Unproductive - (18.05.03)

One recurring feature in econo-my.com over the last year has been the absence of a leading economic movement in recent years. The same could be said, since the end of the dot com boom, for management gurus also. One example of this is the lukewarm reception given to Michael Porter's latest book, which covers the competitiveness of the UK economy.

The key debate here is more about the economic ideology rather than management philosophy. Is the UK economy superior to the rest of Europe? If so, is this because it is a more deregulated economic model? If it is structually better then what does it have to do to catch up with the US?

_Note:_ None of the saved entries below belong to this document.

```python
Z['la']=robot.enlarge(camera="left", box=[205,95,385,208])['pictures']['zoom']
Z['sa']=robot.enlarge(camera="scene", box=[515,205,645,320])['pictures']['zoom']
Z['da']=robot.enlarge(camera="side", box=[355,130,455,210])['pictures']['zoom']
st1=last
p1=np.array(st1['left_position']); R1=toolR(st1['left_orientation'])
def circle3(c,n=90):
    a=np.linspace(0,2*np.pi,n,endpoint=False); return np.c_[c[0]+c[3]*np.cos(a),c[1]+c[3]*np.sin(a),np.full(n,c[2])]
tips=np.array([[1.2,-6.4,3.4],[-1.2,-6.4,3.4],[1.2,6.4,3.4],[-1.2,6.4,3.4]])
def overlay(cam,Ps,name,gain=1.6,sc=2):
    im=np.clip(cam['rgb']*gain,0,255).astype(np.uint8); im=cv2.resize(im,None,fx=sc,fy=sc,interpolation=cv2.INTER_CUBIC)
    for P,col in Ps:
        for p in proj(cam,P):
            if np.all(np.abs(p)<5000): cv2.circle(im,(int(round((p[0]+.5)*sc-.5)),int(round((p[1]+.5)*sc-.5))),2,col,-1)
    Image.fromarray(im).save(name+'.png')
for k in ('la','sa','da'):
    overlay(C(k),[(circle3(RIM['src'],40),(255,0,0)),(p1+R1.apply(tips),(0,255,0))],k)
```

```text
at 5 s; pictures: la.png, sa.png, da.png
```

The general conclusion, one which Porter tends to support is that the UK does have some economic advantages from its structure compared to mainland Eurpoe. Porter suggests that the gains in the 1980's however were the easy to obtain ones and that further gains are made more difficult by this. The harder to overcome problems with the UK economy are regional differences, low R&D and poor transport and educational development.

There is nothing strikingly new here and more importantly nothing anyone is disagreeing with. The problem comes that these problems have been known about for many years and yet the UK economy is still fairly unproductive, given the opportunities that it has had for proper industrial restructuring. Some of Porter's solutions are for better management, public private partnerships, science and resarch knowledge transfer clusters. All these things have been tried, achieving some local gains.

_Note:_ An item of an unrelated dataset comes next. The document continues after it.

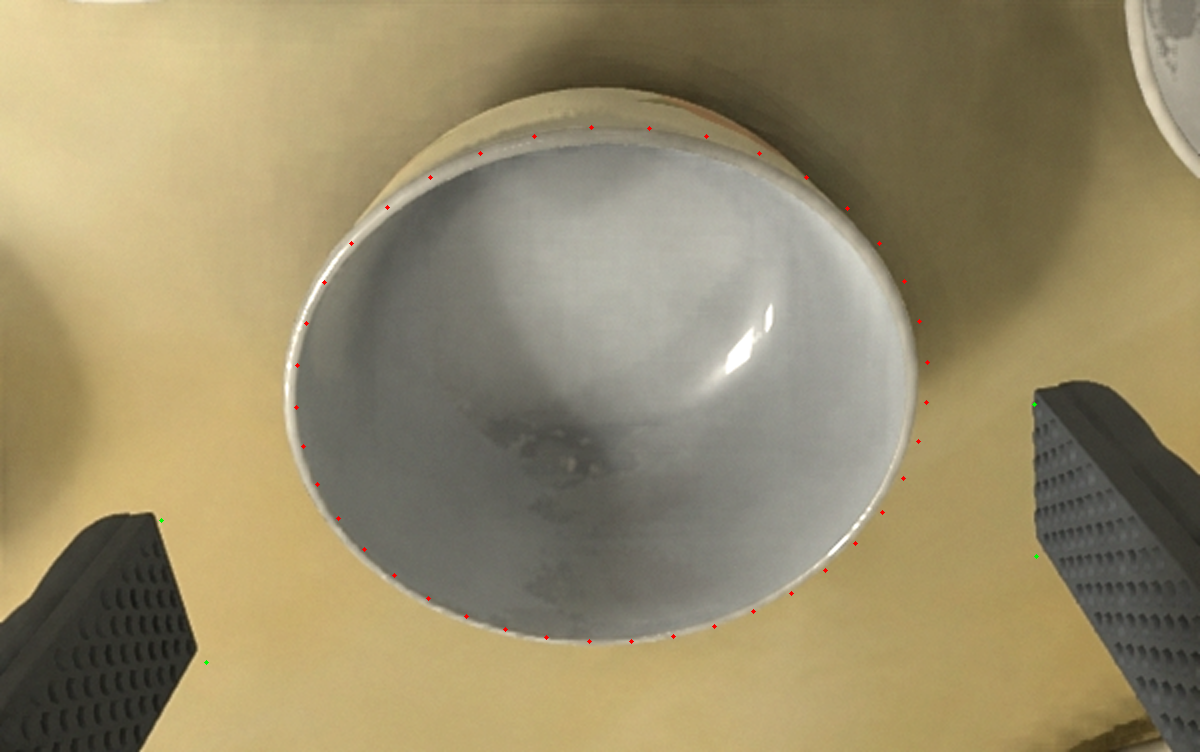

However it is on the national scale that these gains need development and co-ordination, something that an industrial policy should cover. However the neoclassical deregulation model rejects these type of macro management of what is seen as micro issues. Better business management would be econo-my.com's first objective of an industrial policy, through linking executive pay to economic engagement of the workforce. That is a dangerously brave policy for a government to persue, especially one that prides itself on achieving business consensus, but it would be a step towards resolving this debate.